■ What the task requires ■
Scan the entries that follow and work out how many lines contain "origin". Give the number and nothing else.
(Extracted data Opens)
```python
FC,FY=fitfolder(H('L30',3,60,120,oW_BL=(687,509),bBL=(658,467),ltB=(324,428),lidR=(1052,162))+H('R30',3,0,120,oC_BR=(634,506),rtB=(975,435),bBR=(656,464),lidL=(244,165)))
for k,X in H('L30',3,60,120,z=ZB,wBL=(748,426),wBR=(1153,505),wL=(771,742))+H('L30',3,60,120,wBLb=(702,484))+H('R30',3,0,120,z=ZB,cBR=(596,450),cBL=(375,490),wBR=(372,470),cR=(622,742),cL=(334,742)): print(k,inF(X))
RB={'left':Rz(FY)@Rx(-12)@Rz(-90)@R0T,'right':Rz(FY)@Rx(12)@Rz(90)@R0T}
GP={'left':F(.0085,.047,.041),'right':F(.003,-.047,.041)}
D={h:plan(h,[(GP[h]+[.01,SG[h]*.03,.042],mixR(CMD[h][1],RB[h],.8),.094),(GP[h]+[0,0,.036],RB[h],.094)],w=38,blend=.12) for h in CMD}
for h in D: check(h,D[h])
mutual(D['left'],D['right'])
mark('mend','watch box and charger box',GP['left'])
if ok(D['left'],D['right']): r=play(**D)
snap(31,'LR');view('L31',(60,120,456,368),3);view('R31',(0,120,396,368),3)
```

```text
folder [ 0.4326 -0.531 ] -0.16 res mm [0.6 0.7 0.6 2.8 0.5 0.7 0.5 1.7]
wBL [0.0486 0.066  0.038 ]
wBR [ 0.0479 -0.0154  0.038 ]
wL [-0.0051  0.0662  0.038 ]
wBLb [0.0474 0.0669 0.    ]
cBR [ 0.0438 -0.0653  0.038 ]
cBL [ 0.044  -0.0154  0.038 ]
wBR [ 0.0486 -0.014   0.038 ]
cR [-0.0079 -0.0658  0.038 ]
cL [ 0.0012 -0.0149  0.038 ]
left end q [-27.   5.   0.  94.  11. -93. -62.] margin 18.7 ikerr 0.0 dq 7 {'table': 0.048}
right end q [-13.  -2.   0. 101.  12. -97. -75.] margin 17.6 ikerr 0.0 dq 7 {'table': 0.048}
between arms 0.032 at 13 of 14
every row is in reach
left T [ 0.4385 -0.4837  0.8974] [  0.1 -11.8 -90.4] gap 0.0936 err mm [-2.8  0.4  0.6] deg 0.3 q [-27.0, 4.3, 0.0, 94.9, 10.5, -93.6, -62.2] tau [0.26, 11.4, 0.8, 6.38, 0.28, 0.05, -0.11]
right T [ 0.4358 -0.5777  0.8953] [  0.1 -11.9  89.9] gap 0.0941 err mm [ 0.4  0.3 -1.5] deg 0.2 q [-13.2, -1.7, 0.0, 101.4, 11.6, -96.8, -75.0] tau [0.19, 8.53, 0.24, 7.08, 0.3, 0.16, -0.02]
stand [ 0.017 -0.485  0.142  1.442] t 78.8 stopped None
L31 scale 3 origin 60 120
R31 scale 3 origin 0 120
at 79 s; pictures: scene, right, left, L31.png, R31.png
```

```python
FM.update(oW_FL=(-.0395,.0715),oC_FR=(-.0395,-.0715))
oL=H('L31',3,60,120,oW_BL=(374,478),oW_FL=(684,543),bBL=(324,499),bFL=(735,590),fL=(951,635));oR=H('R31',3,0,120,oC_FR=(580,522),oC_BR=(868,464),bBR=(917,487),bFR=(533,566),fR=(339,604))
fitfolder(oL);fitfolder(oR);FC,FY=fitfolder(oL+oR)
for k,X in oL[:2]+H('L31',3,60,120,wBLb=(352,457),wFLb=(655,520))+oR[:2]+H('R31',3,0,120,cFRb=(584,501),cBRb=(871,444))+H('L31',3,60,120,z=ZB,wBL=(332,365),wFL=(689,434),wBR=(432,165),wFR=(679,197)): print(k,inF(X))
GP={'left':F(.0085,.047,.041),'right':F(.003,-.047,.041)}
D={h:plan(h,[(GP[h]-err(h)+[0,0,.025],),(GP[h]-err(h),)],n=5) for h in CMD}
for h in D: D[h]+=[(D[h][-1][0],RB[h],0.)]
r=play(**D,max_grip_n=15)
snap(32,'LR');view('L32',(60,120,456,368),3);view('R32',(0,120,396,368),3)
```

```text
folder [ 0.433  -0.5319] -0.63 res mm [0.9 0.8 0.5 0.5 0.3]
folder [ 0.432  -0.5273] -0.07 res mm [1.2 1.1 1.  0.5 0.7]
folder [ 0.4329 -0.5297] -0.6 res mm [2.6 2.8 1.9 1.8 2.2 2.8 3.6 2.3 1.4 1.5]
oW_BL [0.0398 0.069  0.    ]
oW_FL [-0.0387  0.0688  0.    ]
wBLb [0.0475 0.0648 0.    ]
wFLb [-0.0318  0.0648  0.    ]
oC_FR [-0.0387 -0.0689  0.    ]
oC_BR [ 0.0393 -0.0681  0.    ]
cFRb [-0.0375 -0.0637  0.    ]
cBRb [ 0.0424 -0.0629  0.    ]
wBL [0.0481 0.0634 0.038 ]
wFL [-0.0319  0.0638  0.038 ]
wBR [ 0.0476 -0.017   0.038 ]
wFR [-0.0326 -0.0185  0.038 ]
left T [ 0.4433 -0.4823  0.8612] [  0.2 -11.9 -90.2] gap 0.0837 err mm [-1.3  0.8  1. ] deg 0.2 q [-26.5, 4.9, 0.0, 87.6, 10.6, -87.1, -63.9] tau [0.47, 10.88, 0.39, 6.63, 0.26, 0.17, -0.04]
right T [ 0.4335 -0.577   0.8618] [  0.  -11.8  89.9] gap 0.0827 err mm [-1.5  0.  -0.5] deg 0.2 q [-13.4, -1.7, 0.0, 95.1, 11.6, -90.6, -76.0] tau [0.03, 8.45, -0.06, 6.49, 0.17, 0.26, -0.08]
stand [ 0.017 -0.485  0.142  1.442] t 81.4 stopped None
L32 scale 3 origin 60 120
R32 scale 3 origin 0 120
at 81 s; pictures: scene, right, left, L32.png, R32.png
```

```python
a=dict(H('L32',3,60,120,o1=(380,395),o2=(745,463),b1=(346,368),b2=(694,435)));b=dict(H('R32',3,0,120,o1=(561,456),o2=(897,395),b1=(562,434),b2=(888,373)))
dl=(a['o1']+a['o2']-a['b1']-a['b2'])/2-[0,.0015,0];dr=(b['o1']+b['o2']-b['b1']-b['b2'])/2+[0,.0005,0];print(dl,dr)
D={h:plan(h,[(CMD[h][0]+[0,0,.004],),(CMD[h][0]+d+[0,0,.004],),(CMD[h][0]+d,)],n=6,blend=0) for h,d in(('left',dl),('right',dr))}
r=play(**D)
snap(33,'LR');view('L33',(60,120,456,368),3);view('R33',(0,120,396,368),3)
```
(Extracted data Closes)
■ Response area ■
4